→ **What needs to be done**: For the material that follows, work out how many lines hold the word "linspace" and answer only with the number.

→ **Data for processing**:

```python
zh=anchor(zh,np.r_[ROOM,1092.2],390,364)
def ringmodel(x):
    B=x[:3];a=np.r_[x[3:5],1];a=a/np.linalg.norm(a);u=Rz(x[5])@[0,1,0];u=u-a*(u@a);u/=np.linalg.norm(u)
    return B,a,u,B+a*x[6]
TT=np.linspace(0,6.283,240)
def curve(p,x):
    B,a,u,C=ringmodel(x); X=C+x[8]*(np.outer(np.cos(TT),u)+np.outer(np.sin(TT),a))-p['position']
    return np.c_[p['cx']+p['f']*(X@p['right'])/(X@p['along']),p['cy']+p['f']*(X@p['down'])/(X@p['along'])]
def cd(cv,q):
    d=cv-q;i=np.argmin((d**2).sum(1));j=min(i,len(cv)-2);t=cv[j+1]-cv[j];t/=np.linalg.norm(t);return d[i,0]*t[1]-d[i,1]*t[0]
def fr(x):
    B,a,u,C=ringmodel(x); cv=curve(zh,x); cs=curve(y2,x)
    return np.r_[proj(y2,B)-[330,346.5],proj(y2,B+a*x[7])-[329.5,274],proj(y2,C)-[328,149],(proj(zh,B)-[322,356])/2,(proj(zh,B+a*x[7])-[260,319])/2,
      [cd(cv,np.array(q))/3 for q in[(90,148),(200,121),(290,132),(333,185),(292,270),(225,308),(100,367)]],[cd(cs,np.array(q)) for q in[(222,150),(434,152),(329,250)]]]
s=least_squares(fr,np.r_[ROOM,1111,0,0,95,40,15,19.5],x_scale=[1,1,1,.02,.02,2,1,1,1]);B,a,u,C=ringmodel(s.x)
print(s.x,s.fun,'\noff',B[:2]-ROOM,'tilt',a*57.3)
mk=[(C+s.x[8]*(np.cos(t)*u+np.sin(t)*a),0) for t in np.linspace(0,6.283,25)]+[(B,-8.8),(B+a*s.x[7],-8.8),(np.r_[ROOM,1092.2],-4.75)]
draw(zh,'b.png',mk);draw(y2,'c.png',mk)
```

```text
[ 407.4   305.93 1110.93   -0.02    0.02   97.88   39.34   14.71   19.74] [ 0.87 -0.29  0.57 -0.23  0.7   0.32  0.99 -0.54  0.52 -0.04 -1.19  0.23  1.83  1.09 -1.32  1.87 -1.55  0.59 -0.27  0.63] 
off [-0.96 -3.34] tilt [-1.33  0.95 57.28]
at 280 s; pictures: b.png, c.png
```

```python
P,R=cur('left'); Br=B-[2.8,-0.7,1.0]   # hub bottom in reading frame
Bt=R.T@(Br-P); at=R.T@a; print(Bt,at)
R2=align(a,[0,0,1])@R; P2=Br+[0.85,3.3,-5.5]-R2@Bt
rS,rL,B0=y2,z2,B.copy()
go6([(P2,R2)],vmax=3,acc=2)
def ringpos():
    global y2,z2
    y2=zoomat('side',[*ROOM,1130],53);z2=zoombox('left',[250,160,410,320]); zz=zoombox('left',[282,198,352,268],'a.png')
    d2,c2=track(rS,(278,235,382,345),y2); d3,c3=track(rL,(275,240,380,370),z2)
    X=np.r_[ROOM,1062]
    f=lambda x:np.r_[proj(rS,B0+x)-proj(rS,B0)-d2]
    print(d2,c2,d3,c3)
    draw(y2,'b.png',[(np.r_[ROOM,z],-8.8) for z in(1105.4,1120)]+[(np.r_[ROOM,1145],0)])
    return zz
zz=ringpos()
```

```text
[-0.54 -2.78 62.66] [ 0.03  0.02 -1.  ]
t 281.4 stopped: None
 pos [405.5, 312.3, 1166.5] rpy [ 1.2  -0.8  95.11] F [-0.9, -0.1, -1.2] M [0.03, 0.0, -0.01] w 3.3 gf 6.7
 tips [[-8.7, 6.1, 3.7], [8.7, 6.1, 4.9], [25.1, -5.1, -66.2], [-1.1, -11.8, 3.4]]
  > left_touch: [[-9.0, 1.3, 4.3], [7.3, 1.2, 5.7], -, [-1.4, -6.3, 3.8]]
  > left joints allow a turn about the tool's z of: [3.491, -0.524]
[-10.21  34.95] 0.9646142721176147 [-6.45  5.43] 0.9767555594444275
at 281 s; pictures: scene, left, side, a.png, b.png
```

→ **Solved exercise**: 2